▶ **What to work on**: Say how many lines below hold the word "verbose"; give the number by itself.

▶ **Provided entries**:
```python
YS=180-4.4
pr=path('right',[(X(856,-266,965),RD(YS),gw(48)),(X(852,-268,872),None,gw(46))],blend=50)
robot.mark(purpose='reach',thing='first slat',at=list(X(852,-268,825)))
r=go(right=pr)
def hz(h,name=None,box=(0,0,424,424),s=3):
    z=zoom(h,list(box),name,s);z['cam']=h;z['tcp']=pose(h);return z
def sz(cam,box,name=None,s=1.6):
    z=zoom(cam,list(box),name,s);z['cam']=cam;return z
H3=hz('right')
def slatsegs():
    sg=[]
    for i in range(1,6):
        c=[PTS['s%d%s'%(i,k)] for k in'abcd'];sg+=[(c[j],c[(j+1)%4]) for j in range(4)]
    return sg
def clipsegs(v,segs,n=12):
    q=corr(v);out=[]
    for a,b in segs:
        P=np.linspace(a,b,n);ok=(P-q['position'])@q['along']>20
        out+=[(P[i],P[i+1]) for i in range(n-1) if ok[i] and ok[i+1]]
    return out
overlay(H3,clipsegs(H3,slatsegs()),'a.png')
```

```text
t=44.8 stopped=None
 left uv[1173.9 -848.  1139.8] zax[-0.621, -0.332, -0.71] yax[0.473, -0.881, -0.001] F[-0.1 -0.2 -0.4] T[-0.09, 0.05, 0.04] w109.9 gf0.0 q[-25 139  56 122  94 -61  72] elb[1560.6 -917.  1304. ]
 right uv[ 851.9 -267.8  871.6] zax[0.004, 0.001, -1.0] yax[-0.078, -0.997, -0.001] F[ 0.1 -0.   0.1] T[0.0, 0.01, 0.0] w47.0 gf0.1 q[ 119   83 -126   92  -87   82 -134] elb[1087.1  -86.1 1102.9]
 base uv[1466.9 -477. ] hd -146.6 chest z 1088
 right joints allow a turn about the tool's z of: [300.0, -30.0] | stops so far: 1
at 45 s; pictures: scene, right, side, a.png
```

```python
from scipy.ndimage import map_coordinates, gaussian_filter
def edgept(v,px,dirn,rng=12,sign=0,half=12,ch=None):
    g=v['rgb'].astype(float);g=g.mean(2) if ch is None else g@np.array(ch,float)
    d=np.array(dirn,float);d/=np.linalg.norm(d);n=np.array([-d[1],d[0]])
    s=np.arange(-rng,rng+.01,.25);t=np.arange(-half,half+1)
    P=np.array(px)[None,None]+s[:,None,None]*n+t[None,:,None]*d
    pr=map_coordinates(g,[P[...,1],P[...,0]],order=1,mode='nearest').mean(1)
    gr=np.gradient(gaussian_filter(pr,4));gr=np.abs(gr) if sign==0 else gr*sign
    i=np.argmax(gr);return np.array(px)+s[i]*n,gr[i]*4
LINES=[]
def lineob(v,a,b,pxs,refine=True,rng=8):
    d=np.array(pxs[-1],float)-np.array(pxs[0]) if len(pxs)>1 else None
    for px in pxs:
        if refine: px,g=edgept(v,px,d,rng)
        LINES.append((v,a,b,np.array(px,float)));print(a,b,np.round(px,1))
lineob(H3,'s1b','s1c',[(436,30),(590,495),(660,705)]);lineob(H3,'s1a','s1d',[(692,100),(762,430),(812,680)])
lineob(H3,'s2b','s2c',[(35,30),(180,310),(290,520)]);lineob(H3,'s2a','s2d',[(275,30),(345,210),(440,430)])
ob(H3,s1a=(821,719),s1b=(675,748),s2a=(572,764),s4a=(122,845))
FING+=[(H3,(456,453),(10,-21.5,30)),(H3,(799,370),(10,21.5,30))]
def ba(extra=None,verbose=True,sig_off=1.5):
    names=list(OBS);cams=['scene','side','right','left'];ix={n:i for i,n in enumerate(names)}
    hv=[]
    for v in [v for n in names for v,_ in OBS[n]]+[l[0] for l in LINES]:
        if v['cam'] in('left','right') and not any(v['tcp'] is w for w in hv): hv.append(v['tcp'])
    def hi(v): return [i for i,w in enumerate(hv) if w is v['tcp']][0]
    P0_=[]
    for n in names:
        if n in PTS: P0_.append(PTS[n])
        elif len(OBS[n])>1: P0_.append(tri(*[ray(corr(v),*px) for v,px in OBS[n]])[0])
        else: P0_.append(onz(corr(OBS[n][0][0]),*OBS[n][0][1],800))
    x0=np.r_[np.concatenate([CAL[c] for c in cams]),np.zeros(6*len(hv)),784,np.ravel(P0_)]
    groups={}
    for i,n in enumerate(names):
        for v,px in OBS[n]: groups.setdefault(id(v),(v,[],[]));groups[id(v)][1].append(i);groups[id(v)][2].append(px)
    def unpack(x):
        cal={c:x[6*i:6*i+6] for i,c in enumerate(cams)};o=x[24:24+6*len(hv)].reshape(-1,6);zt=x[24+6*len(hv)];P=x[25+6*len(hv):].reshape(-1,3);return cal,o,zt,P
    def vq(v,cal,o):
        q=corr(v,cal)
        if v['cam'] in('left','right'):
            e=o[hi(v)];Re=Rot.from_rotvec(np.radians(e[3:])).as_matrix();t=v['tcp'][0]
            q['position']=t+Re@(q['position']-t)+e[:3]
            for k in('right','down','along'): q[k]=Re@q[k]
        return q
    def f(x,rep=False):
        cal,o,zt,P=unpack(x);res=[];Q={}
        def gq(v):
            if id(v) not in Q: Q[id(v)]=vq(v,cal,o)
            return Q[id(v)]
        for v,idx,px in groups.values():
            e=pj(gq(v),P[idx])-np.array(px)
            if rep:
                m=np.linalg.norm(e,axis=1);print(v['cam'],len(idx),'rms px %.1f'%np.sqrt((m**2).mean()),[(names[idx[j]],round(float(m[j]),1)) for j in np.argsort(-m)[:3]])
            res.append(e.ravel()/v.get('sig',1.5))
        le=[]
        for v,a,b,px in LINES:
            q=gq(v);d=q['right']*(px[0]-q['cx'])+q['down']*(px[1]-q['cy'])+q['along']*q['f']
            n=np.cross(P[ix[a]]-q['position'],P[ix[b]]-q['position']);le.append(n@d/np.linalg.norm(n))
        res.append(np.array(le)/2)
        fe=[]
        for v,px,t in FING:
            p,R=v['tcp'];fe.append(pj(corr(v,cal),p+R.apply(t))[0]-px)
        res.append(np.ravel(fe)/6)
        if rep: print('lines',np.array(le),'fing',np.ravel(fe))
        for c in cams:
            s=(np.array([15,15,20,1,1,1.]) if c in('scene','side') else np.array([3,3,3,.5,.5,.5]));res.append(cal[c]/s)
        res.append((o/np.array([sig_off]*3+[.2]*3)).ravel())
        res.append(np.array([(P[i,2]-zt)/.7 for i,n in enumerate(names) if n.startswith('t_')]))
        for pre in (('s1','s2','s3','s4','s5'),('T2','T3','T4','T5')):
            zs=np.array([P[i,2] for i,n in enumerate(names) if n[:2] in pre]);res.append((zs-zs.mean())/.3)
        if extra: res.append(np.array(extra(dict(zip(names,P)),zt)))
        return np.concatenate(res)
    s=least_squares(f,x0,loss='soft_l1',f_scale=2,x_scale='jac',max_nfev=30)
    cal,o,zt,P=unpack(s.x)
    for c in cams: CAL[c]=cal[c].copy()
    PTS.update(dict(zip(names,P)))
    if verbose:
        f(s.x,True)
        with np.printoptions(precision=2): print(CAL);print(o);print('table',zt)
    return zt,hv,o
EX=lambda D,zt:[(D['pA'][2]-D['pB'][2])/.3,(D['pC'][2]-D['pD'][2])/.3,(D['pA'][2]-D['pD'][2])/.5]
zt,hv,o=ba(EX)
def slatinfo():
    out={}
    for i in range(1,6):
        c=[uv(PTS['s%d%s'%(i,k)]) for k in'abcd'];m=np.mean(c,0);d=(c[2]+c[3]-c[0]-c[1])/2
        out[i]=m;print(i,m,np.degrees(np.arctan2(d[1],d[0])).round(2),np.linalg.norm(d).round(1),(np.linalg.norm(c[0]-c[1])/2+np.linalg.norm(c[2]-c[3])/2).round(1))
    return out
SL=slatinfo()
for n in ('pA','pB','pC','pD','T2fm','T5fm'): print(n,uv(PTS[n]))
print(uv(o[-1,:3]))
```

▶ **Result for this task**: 2